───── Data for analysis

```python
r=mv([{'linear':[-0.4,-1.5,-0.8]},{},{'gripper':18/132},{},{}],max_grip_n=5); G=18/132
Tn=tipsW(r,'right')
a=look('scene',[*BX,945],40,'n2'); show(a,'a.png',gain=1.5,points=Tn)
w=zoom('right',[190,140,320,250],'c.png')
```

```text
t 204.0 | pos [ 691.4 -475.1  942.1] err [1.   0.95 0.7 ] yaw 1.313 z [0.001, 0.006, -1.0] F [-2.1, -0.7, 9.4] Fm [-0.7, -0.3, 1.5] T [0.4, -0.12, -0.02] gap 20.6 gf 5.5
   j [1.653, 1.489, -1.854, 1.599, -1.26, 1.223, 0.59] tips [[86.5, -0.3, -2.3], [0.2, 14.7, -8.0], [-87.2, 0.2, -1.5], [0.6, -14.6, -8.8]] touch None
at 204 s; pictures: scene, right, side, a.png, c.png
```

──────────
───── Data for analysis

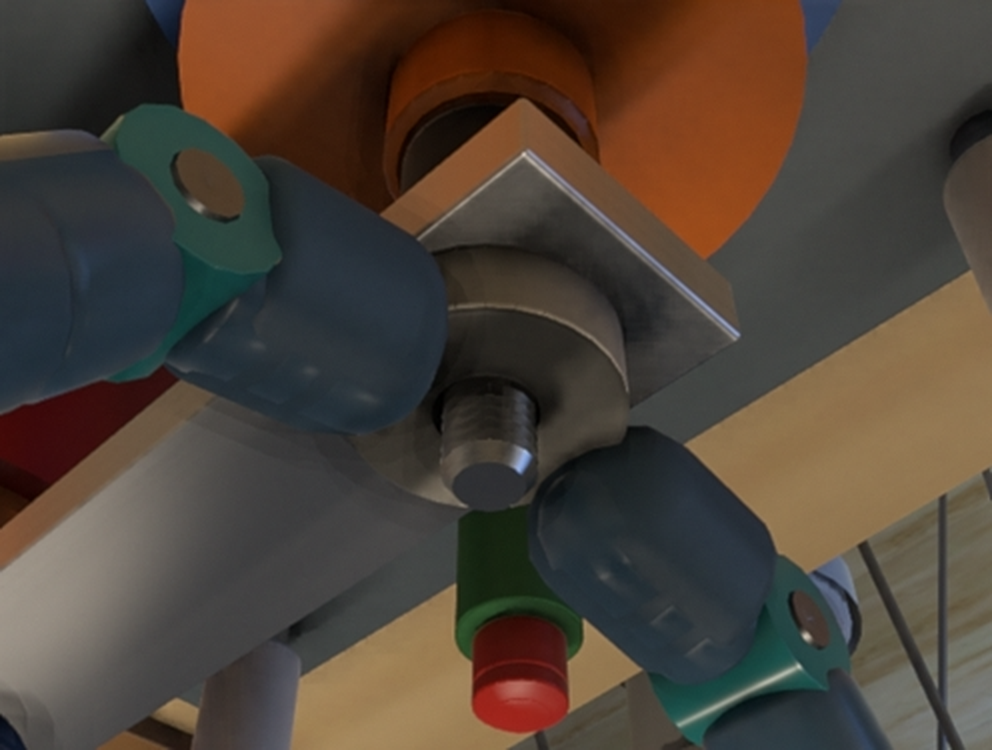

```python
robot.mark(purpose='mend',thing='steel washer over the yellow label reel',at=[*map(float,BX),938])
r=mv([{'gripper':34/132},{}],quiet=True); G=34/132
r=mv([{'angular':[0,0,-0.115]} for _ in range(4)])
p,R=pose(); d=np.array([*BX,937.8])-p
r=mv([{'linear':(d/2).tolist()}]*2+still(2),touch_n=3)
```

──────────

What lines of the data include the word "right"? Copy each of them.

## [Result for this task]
Tn=tipsW(r,'right')
w=zoom('right',[190,140,320,250],'c.png')
at 204 s; pictures: scene, right, side, a.png, c.png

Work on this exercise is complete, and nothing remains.